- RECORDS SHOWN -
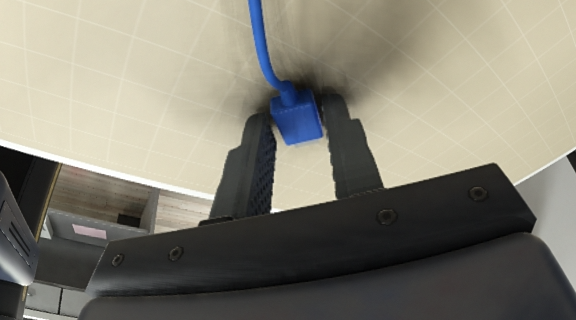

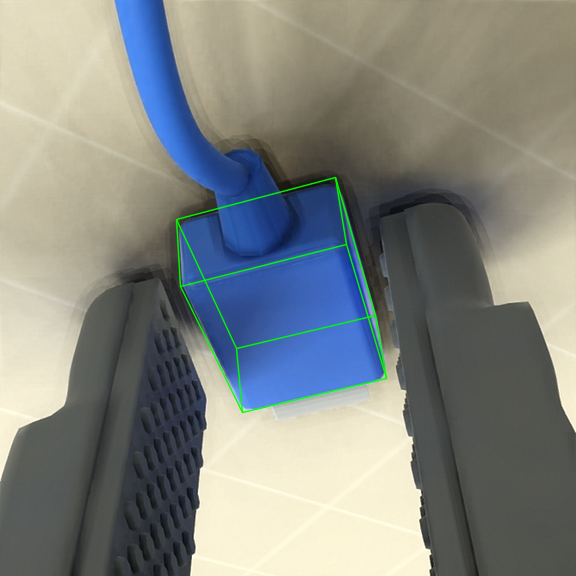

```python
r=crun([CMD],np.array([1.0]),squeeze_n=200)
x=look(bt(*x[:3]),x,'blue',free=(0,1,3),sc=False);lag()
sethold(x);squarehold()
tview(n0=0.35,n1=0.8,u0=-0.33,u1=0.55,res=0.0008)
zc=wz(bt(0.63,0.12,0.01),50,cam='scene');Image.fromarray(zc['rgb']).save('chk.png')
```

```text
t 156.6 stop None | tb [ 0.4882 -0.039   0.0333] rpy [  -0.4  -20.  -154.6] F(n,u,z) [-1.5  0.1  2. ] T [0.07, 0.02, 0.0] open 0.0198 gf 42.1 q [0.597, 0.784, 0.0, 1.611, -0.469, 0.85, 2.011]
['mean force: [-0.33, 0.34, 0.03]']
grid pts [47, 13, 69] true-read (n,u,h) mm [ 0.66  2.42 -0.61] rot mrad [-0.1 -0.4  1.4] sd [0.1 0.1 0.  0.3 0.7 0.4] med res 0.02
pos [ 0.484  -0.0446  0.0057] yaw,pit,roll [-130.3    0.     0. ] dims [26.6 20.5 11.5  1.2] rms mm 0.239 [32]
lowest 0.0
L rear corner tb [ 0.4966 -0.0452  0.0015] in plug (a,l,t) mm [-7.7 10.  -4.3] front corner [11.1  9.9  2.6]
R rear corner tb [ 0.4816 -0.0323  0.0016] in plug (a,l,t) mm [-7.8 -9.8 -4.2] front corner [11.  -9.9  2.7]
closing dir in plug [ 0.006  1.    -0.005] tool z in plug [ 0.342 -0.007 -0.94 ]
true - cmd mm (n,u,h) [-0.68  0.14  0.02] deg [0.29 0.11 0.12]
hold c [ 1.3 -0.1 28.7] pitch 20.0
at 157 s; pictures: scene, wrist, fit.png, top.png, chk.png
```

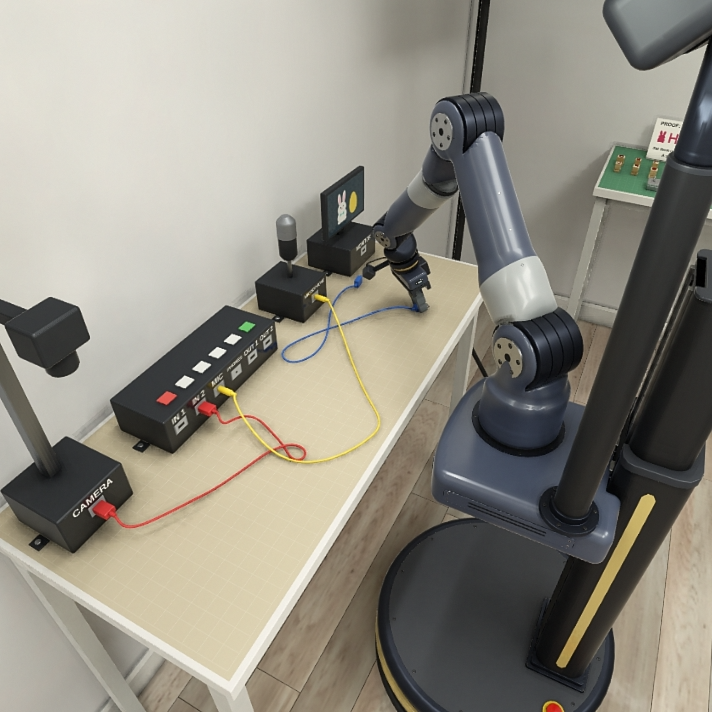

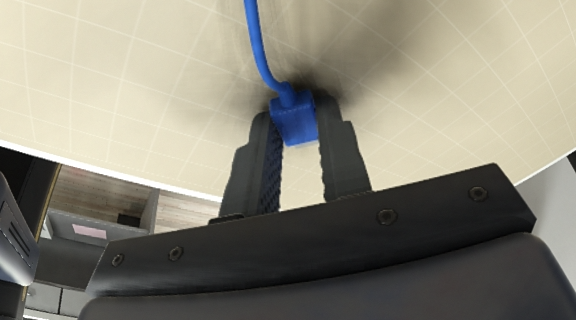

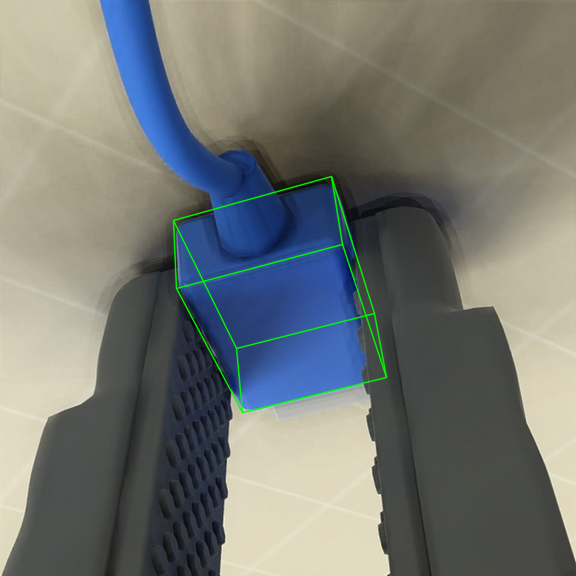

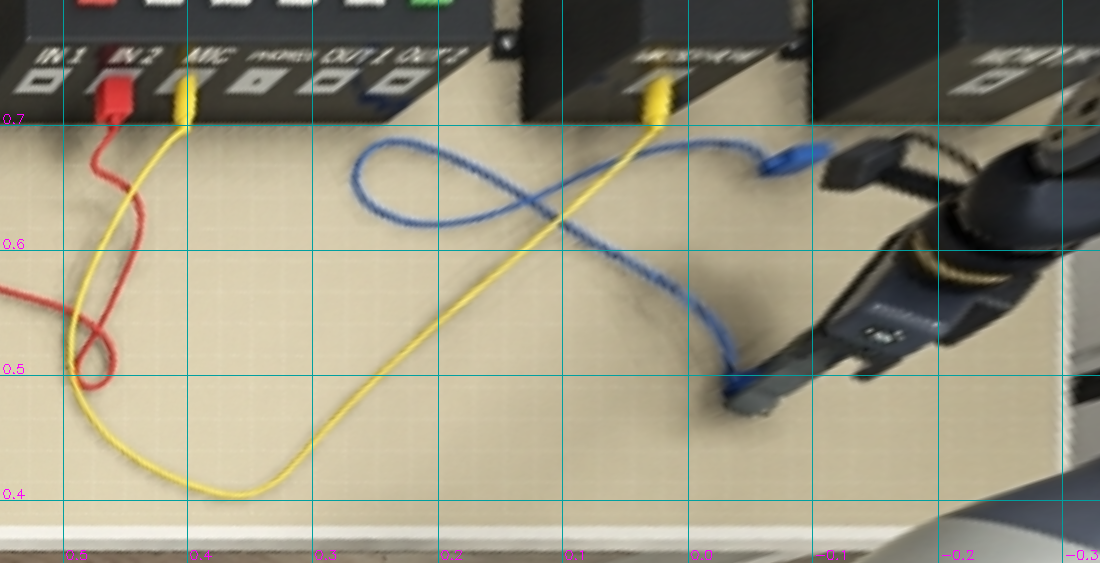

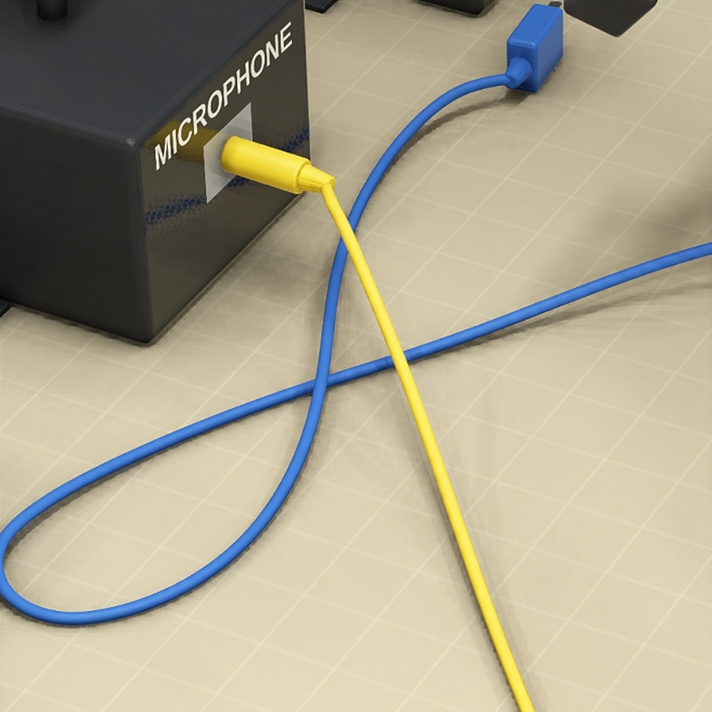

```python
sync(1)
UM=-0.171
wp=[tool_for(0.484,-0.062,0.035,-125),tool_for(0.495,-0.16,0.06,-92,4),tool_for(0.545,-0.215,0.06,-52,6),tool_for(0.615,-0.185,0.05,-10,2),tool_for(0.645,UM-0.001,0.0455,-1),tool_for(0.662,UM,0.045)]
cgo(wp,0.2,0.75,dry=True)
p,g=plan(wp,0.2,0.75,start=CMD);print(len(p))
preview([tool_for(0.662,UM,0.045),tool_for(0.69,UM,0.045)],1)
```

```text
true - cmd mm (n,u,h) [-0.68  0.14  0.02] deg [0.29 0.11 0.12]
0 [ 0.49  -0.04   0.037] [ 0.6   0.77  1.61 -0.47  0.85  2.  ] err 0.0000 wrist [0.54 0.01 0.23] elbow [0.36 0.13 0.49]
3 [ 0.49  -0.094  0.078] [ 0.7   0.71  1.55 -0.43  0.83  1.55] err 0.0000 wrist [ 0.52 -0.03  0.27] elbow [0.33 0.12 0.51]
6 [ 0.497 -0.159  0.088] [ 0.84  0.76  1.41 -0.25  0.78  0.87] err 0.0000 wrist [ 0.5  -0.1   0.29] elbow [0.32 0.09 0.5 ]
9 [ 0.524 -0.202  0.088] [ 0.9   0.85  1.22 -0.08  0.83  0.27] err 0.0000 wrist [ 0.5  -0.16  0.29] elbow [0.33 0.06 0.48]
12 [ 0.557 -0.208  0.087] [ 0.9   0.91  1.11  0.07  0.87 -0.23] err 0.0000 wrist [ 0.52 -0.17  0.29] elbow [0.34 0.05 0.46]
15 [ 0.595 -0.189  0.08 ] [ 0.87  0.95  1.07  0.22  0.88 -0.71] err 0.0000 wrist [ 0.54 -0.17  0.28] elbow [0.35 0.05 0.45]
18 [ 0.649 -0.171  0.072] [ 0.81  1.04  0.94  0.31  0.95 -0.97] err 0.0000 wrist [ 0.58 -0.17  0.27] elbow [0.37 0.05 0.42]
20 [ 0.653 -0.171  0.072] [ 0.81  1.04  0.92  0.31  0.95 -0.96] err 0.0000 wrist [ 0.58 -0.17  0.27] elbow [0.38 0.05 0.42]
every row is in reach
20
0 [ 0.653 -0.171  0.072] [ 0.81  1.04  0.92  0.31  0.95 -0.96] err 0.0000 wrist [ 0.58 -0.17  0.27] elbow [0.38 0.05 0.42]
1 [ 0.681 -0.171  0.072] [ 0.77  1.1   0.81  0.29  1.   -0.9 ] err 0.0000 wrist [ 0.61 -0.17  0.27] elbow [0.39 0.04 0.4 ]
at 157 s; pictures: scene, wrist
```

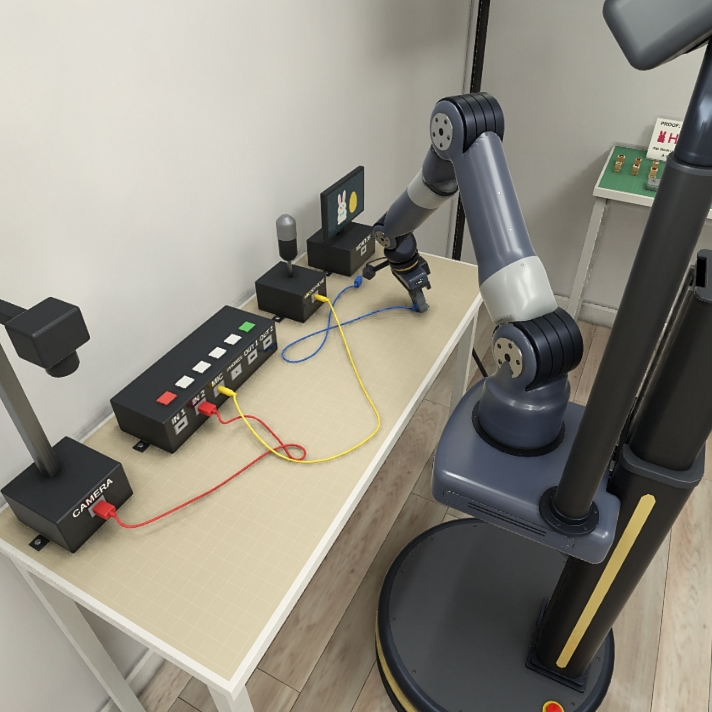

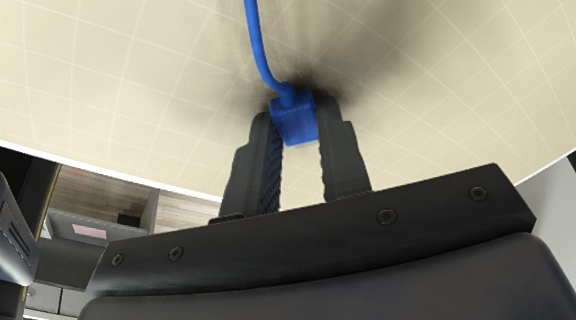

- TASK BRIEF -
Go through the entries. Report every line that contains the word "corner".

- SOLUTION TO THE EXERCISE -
L rear corner tb [ 0.4966 -0.0452  0.0015] in plug (a,l,t) mm [-7.7 10.  -4.3] front corner [11.1  9.9  2.6]
R rear corner tb [ 0.4816 -0.0323  0.0016] in plug (a,l,t) mm [-7.8 -9.8 -4.2] front corner [11.  -9.9  2.7]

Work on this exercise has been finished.